Claire, who'd been about to apologise profusely, whipped her head up… and gaped like a fish out of watery means for a few seconds. "Uh, hi," she stuttered at the shadowed form of Warren Peace dressed in even darker clothes. Upon closer inspection, blinking against the feeble light that the nearest lamppost threw, Claire noticed smaller details: grease stains on his black wifebeater; long hair pulled back away from a softly angular face. With his hair down, Peace gave off such a different aura that the change – subtle, really, but distinct – was an instant throwback.

"Do you know this boy, Claire?" her father spoke up firmly, placing his hand on her shoulder in that unmistakably fatherly Let me know if he's trouble move. Claire suddenly remembered her parents' presence right behind her.

"Um, yeah. We go to school together," she replied stiltedly. To Peace she asked, "What are you doing here?"

Pegging her parents with his practised stoic stare, he replied, "Could ask the same of you." Yet after a few beats he glanced away, adding somewhat bashfully, "Just got off work."

"Oh. Sorry. For bumping into you, that is," she added stupidly.

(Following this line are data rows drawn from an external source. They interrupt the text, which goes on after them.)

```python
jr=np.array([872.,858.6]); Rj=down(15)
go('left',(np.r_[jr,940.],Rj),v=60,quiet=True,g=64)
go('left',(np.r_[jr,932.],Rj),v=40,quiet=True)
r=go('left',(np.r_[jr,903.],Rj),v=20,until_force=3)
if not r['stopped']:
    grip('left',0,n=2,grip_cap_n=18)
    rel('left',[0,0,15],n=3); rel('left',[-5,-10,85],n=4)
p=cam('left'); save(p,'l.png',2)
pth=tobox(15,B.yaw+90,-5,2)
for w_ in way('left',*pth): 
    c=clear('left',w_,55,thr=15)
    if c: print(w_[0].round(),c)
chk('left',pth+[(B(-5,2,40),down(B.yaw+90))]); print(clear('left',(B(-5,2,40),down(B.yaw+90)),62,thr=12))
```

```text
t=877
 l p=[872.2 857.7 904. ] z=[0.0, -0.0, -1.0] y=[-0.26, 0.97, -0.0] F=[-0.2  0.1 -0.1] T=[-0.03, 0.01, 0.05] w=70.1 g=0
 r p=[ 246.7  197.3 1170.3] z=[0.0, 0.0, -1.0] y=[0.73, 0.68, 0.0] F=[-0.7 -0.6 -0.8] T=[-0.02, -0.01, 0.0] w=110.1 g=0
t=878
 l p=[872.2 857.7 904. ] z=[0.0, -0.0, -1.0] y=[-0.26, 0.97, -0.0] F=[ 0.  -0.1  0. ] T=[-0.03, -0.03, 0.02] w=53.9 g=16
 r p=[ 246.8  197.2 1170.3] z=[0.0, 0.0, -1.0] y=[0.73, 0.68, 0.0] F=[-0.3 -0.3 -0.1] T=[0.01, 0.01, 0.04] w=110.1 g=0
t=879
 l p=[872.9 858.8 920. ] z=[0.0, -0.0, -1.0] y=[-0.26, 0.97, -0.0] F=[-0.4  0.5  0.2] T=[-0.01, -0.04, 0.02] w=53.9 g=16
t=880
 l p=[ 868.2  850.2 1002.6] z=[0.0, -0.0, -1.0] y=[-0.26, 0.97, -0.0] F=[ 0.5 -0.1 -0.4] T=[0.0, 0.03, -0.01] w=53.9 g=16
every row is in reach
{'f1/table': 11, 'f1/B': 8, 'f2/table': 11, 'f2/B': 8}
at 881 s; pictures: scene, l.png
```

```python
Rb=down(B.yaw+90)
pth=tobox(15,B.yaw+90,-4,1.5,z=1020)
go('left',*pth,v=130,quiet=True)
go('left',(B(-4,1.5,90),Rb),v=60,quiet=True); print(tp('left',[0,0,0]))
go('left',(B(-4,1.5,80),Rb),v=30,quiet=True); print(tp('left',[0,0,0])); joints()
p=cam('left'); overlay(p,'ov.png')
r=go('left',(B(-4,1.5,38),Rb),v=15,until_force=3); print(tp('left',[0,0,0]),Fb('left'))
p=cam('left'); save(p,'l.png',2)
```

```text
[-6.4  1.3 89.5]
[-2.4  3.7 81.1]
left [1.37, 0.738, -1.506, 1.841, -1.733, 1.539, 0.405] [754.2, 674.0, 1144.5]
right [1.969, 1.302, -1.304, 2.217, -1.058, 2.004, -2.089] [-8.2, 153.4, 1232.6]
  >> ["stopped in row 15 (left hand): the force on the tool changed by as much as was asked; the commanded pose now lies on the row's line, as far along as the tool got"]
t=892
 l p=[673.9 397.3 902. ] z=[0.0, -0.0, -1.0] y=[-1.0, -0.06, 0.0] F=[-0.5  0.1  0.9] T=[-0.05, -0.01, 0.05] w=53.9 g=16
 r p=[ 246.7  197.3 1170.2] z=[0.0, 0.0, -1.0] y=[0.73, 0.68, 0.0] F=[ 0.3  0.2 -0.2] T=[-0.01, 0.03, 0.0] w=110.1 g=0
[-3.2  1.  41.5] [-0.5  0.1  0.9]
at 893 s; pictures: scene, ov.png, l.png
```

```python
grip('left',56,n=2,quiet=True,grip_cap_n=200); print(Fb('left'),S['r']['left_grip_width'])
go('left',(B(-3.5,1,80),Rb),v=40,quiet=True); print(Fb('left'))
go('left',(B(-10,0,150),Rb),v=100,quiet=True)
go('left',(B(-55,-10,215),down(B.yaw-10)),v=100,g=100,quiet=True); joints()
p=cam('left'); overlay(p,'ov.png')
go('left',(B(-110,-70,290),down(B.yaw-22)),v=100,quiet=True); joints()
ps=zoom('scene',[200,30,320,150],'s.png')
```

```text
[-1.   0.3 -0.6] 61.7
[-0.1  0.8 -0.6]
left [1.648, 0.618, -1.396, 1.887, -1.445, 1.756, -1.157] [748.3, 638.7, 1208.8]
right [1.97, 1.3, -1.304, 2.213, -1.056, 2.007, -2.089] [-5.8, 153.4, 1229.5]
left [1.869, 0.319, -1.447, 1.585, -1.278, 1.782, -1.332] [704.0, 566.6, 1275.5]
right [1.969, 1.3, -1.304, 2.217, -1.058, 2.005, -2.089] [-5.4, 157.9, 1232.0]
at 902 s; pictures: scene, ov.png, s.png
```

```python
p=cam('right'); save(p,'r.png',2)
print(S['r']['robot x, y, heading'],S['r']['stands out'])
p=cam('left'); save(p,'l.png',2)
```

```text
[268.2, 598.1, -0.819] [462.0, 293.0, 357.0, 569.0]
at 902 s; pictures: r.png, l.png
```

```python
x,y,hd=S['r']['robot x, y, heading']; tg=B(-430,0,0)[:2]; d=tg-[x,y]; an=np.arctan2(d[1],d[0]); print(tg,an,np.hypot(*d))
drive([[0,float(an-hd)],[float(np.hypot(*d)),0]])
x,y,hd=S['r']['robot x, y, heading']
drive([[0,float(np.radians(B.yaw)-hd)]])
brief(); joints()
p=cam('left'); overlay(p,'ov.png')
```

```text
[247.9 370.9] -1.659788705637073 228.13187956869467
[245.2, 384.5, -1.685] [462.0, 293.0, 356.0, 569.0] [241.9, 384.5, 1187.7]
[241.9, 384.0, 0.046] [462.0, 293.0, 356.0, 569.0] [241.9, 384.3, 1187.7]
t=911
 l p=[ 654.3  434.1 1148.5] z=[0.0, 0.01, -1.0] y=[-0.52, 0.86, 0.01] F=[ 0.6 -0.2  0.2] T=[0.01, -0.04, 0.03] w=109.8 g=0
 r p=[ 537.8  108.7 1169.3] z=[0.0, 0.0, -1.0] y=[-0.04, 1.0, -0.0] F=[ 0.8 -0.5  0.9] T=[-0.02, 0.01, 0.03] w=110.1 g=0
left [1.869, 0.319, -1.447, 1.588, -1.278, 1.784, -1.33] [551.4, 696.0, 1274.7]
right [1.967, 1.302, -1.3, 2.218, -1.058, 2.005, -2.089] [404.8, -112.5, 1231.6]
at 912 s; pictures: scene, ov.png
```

It was already a warm night, but couple it with his body heat that radiated off him naturally, she just felt his presence all the more palpable as he brushed by her. "Don't worry," he muttered. "It's getting to be a habit." And then with a polite nod at her parents, he walked off into the opposite direction and on to the other side of the street.

Claire's mother broke her residual tension when she began, "Was that–"

"Warren Peace," Claire interrupted like an automaton.

"Ah. Thought so."

There was a pregnant pause as they all started walking again. When they'd reached the car, though, it was her father's turn to speak up. "Flame-Thrower's–"

"Yeah," mother and daughter answered in unison.

David Frost started the engine, the motor's drone offering a kind of relief from the moment that had just passed. "He seems gruff but–"

"Mmph," Claire grunted softly from the backseat.


Author's note: Where to start, where to start. Well, in French "zizanie" (zee-zah-nee - soft z's) means "discord". I always found it such a fun word as a kid because it sounds like someone lisping when you say it haha. And yes, French is my mother tongue :)

Also. I read The Chrysalids in high school, and I remember loving it very very much. Unfortunately I haven't read it since grade 7 (where I live high school is from grade 7 to grade 12) so I've had to rely on general memory, but otherwise you shouldn't be lost if you haven't read it. Although I do highly recommend it if you like a good fantasy.

Fuji is a real Japanese grill-restaurant in Montreal. We used to request this silly chef who made Pikachus out of shrimps haha. And the sleeve bit almost happened to a waitress there. She pulled her sleeve away before any flames formed but... what if? ;)

It's very true how grocery store chains are always looking for cashiers. Speaking from experience. No, I'm not advertising.

Yes, I know there isn't much Warren yet. Give it time!

Can't promise such quick updates anymore, though. University just started again and the profs have been piling project after project on us. Never let it be said that Fine Arts is for slackers.